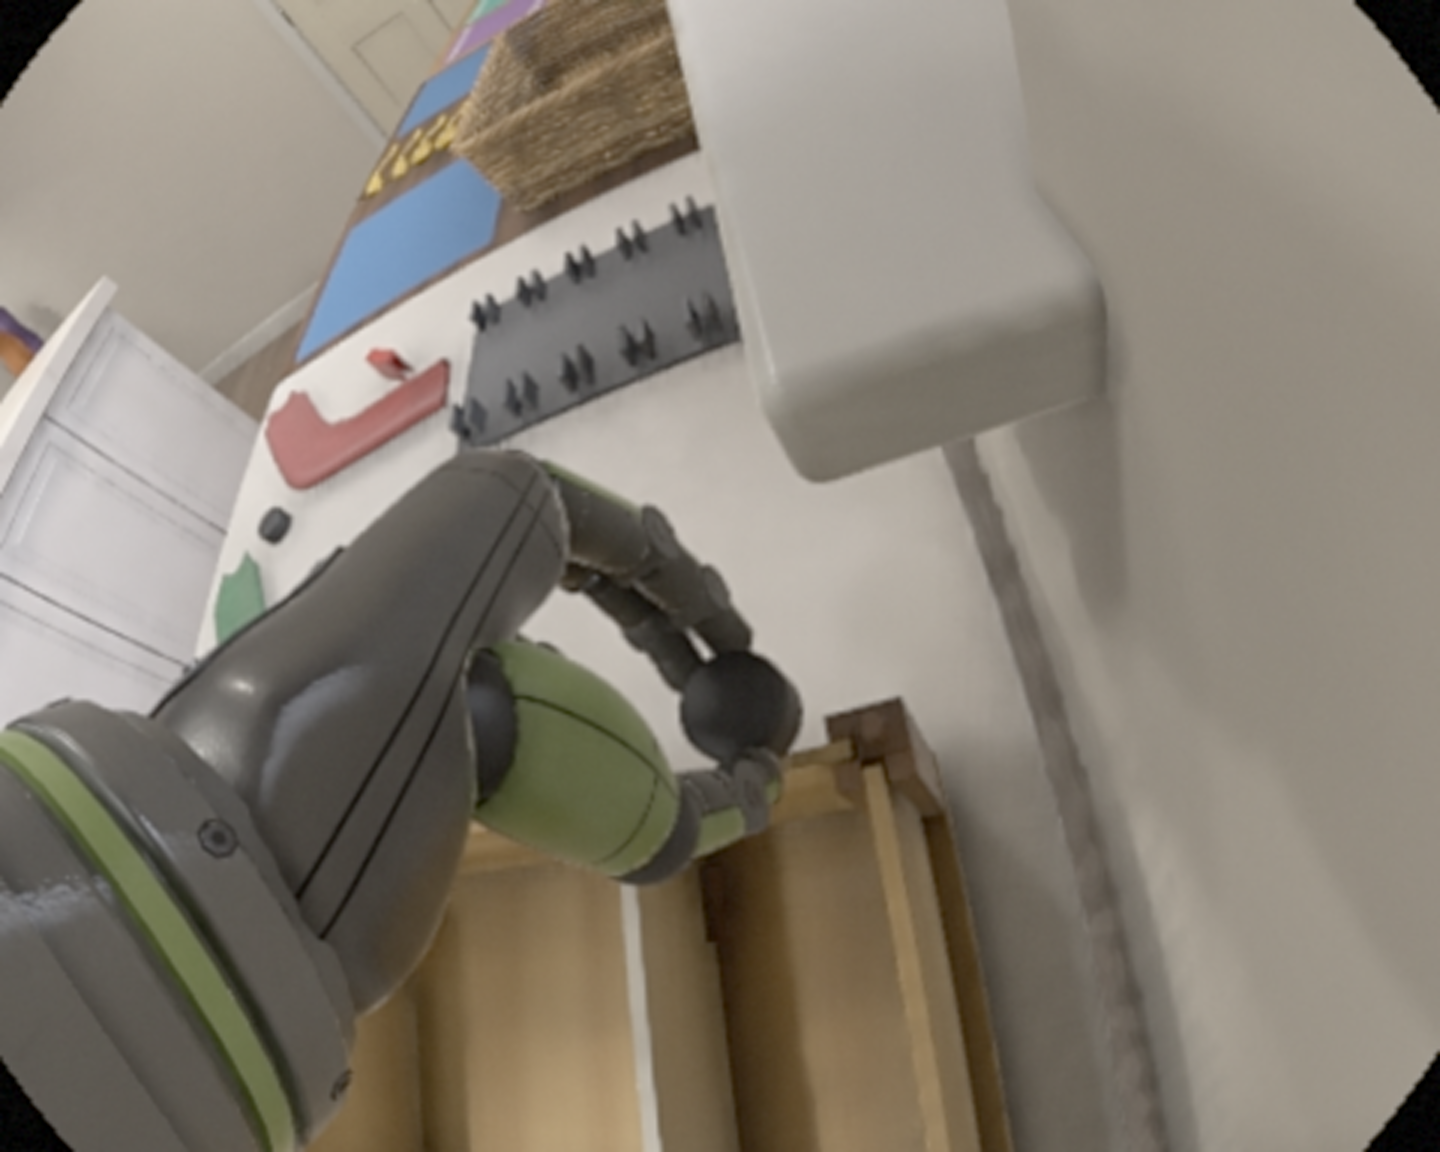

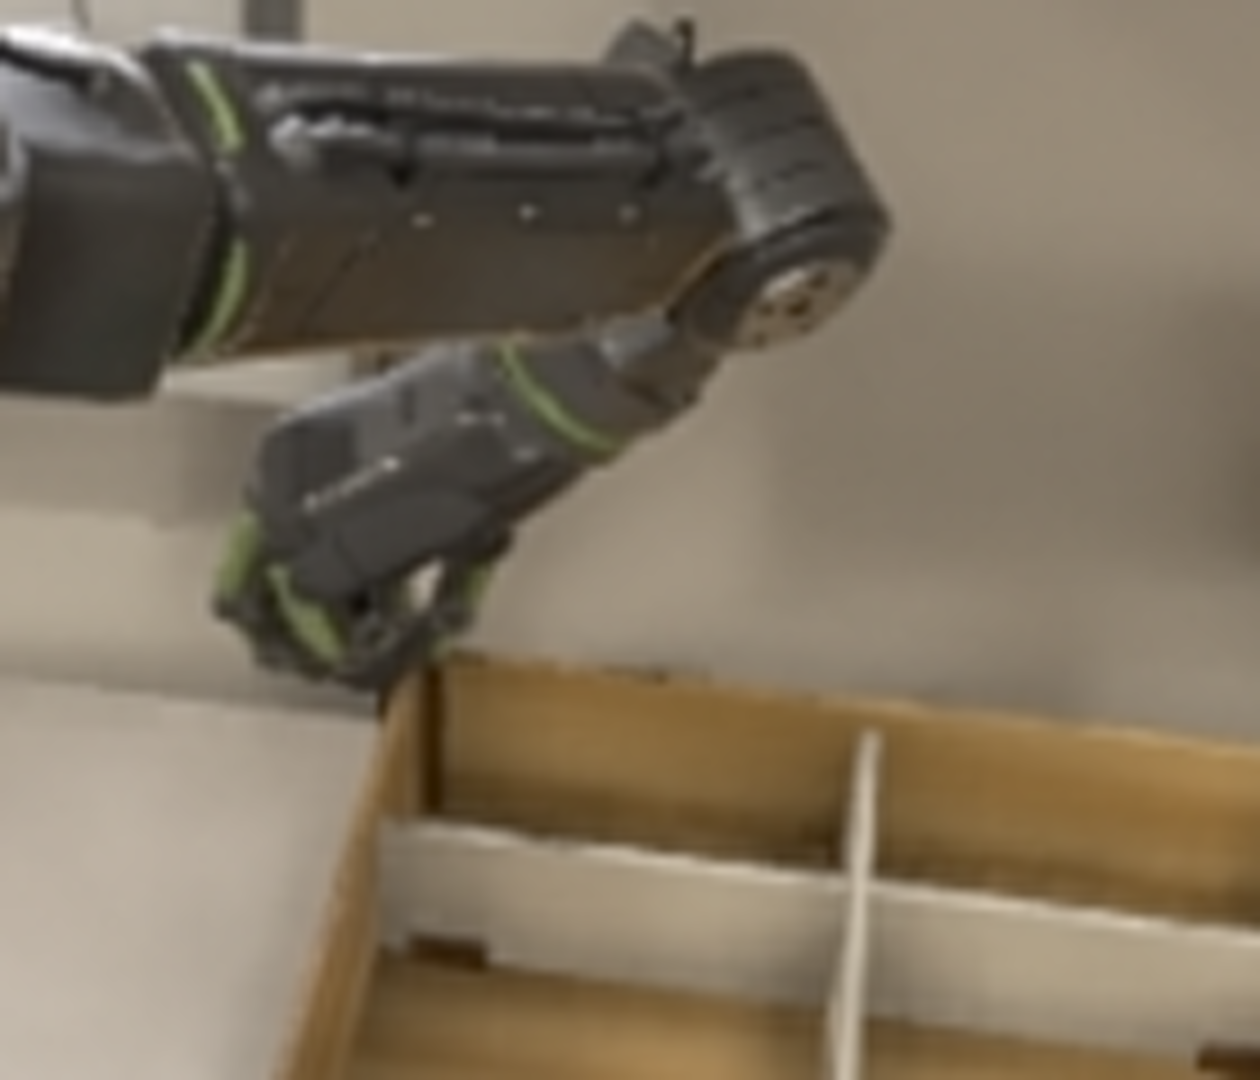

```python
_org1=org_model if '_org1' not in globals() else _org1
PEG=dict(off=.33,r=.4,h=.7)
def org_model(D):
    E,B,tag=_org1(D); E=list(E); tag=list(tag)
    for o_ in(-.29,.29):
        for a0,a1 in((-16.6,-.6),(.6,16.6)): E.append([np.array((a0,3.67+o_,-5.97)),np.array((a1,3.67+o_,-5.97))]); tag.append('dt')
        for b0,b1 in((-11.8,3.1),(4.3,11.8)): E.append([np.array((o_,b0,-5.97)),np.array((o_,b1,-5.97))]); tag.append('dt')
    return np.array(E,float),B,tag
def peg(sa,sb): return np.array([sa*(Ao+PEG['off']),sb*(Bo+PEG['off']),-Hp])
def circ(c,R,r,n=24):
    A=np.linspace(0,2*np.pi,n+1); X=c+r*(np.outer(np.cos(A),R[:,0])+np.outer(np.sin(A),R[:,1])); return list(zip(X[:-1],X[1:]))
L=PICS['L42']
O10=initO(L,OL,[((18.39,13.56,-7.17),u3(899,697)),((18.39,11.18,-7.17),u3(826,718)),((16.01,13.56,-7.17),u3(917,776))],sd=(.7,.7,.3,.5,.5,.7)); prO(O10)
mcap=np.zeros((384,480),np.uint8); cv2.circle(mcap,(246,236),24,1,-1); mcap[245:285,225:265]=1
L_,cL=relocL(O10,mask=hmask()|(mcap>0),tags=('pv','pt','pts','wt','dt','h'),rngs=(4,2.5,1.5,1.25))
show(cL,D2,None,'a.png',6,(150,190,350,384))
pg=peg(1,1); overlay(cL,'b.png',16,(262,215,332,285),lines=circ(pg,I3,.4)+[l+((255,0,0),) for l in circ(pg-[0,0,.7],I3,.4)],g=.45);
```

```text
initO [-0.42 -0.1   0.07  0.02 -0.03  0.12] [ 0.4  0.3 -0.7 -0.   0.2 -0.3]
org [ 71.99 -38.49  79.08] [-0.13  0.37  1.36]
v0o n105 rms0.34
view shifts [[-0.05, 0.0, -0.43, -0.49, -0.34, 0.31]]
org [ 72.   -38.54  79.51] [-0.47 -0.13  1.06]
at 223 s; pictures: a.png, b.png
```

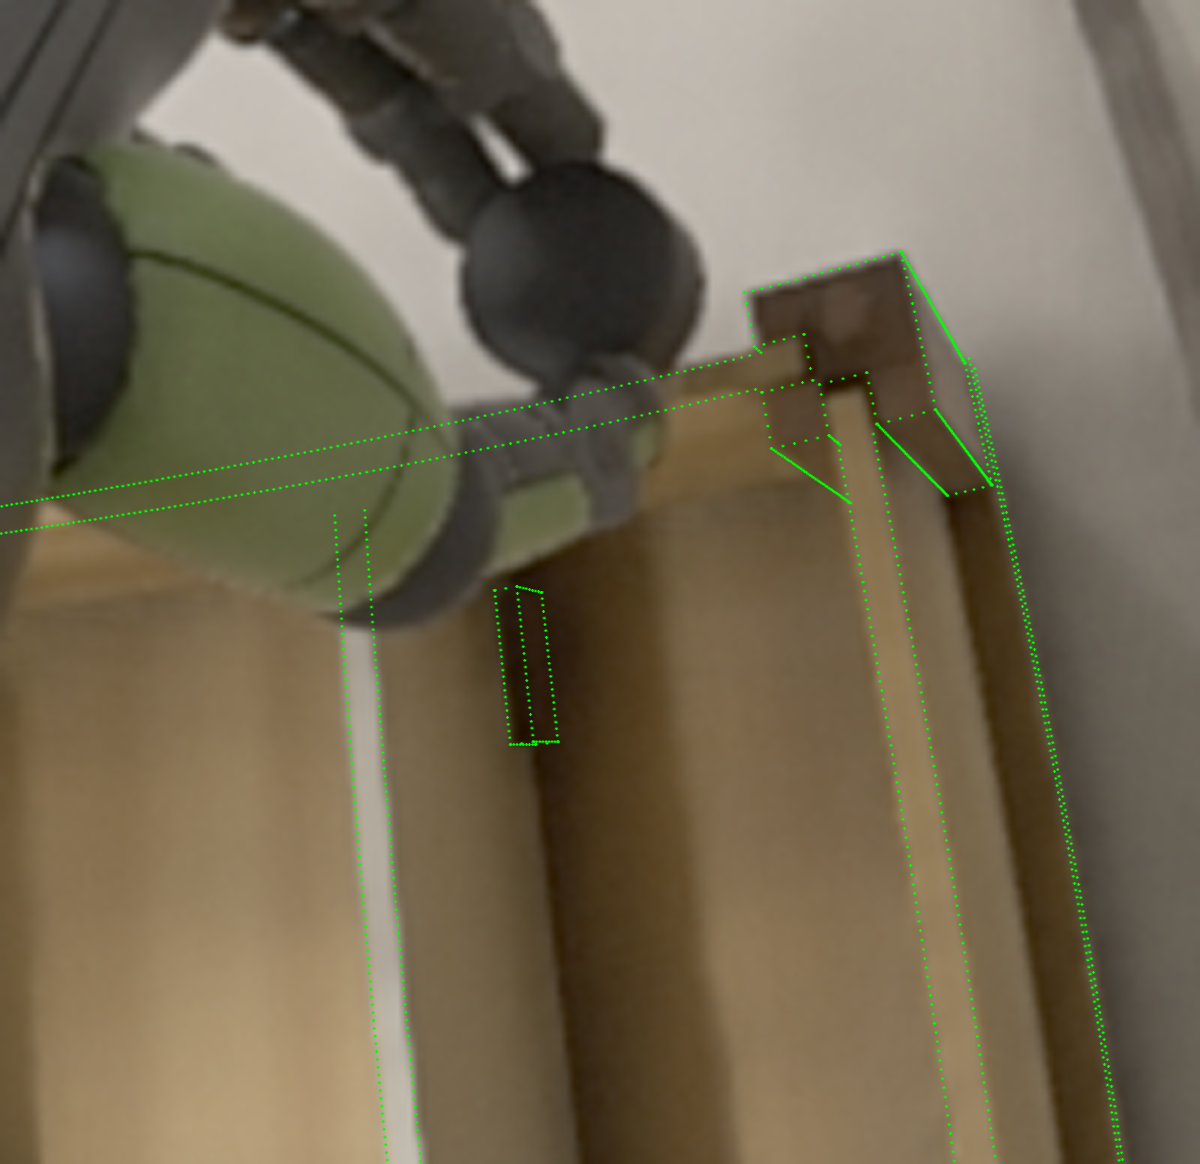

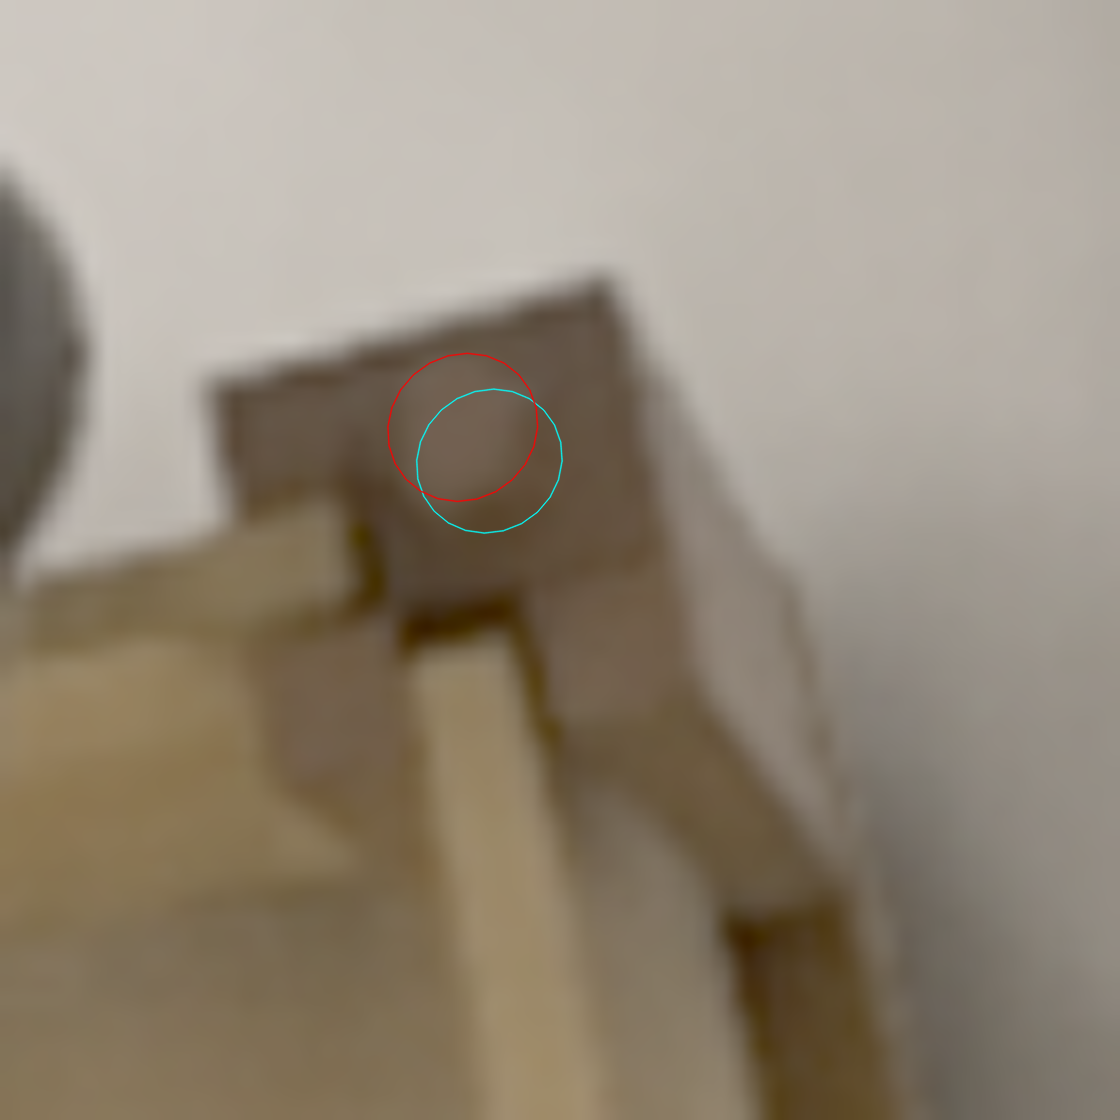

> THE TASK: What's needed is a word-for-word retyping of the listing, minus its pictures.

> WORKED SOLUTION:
```python
_org1=org_model if '_org1' not in globals() else _org1
PEG=dict(off=.33,r=.4,h=.7)
def org_model(D):
    E,B,tag=_org1(D); E=list(E); tag=list(tag)
    for o_ in(-.29,.29):
        for a0,a1 in((-16.6,-.6),(.6,16.6)): E.append([np.array((a0,3.67+o_,-5.97)),np.array((a1,3.67+o_,-5.97))]); tag.append('dt')
        for b0,b1 in((-11.8,3.1),(4.3,11.8)): E.append([np.array((o_,b0,-5.97)),np.array((o_,b1,-5.97))]); tag.append('dt')
    return np.array(E,float),B,tag
def peg(sa,sb): return np.array([sa*(Ao+PEG['off']),sb*(Bo+PEG['off']),-Hp])
def circ(c,R,r,n=24):
    A=np.linspace(0,2*np.pi,n+1); X=c+r*(np.outer(np.cos(A),R[:,0])+np.outer(np.sin(A),R[:,1])); return list(zip(X[:-1],X[1:]))
L=PICS['L42']
O10=initO(L,OL,[((18.39,13.56,-7.17),u3(899,697)),((18.39,11.18,-7.17),u3(826,718)),((16.01,13.56,-7.17),u3(917,776))],sd=(.7,.7,.3,.5,.5,.7)); prO(O10)
mcap=np.zeros((384,480),np.uint8); cv2.circle(mcap,(246,236),24,1,-1); mcap[245:285,225:265]=1
L_,cL=relocL(O10,mask=hmask()|(mcap>0),tags=('pv','pt','pts','wt','dt','h'),rngs=(4,2.5,1.5,1.25))
show(cL,D2,None,'a.png',6,(150,190,350,384))
pg=peg(1,1); overlay(cL,'b.png',16,(262,215,332,285),lines=circ(pg,I3,.4)+[l+((255,0,0),) for l in circ(pg-[0,0,.7],I3,.4)],g=.45);
```

```text
initO [-0.42 -0.1   0.07  0.02 -0.03  0.12] [ 0.4  0.3 -0.7 -0.   0.2 -0.3]
org [ 71.99 -38.49  79.08] [-0.13  0.37  1.36]
v0o n105 rms0.34
view shifts [[-0.05, 0.0, -0.43, -0.49, -0.34, 0.31]]
org [ 72.   -38.54  79.51] [-0.47 -0.13  1.06]
at 223 s; pictures: a.png, b.png
```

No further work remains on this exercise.